The Ponzio reaction (1906) concerning the conversion of m-nitrobenzaldoxime to m-nitrophenyldinitromethane using dinitrogen tetroxide was the result of research into TNT analogues:

Ponzio reaction

In the Neber rearrangement certain oximes are converted to the corresponding alpha-amino ketones.

Oximes can be dehydrated using acid anhydrides to yield corresponding nitriles.

Certain amidoximes react with benzenesulfonyl chloride to make substituted ureas in the Tiemann rearrangement:

Tiemann rearragement

Uses

In their largest application, an oxime is an intermediate in the industrial production of caprolactam, a precursor to Nylon 6. About half of the world's supply of cyclohexanone, more than a million tonnes annually, is converted to the oxime. In the presence of sulfuric acid catalyst, the oxime undergoes the Beckmann rearrangement to give the cyclic amide caprolactam:

Metal extractant

Structure of Nickel bis(dimethylglyoximate).

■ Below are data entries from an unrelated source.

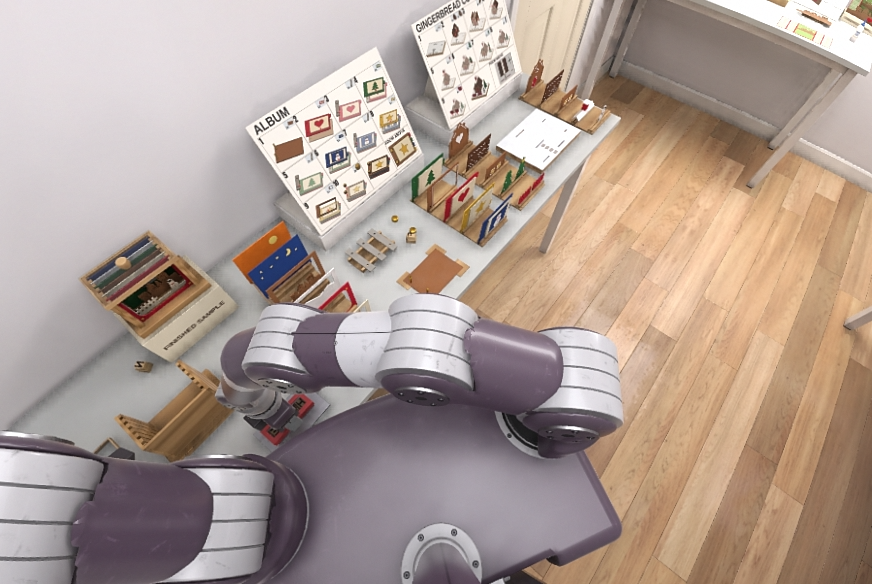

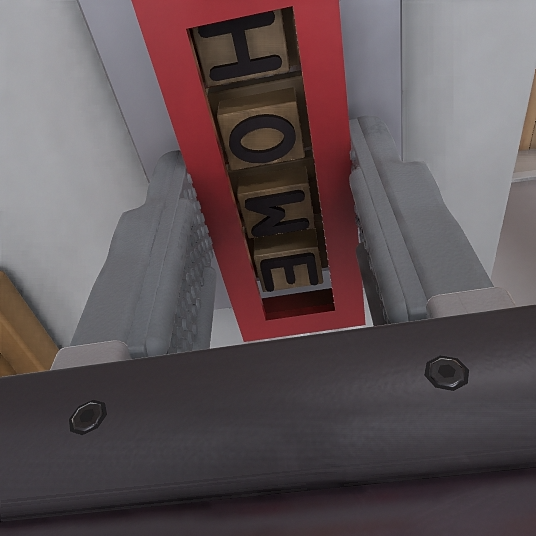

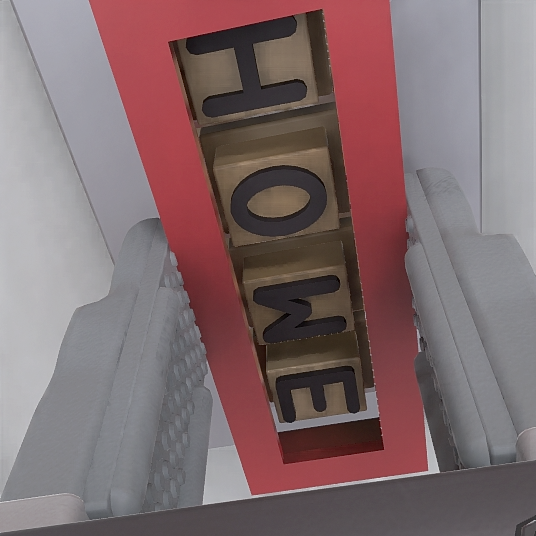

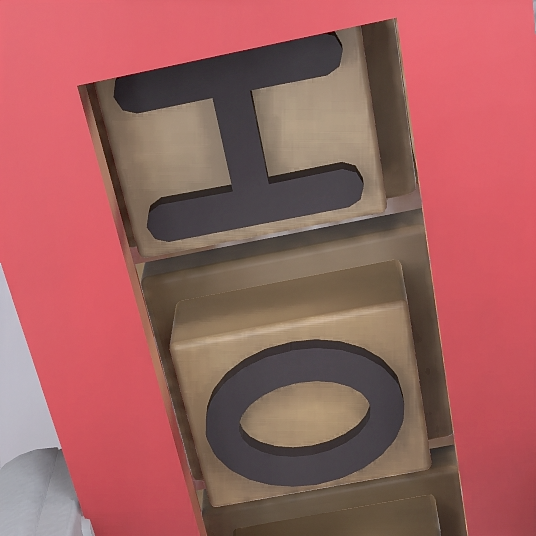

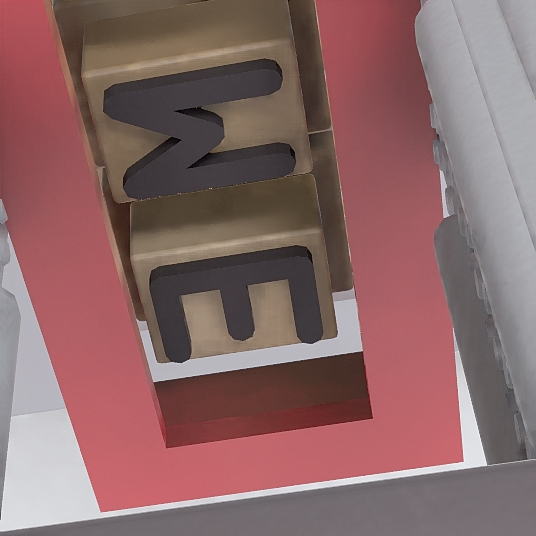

Oximes are commonly used as ligands and sequestering agents for metal ions. Dimethylglyoxime (dmgH2) is a reagent for the analysis of nickel and a popular ligand in its own right. In the typical reaction, a metal reacts with two equivalents of dmgH2 concomitant with ionization of one proton. Salicylaldoxime is a chelator in hydrometallurgy.

Amidoximes such as polyacrylamidoxime can be used to capture trace amounts of uranium from sea water. In 2017 researchers announced a configuration that absorbed up to nine times as much uranyl as previous fibers without saturating.

Other applications

  • Oxime compounds are used as antidotes for nerve agents. A nerve agent inactivates acetylcholinesterase by phosphorylation. Oxime compounds can reactivate acetylcholinesterase by attaching to phosphorus, forming an oxime-phosphonate, which then splits away from the acetylcholinesterase molecule. Oxime nerve-agent antidotes are pralidoxime (also known as 2-PAM), obidoxime, methoxime, HI-6, Hlo-7, and TMB-4. The effectiveness of the oxime treatment depends on the particular nerve agent used.
  • Perillartine, the oxime of perillaldehyde, is used as an artificial sweetener in Japan. It is 2000 times sweeter than sucrose.
  • Diaminoglyoxime is a key precursor to various compounds containing the highly reactive furazan ring.
  • Methyl ethyl ketoxime is a skin-preventing additive in many oil-based paints.
  • Buccoxime and 5-methyl-3-heptanone oxime ("Stemone") are perfume ingredients.
  • Fluvoxamine is used as an antidepressant.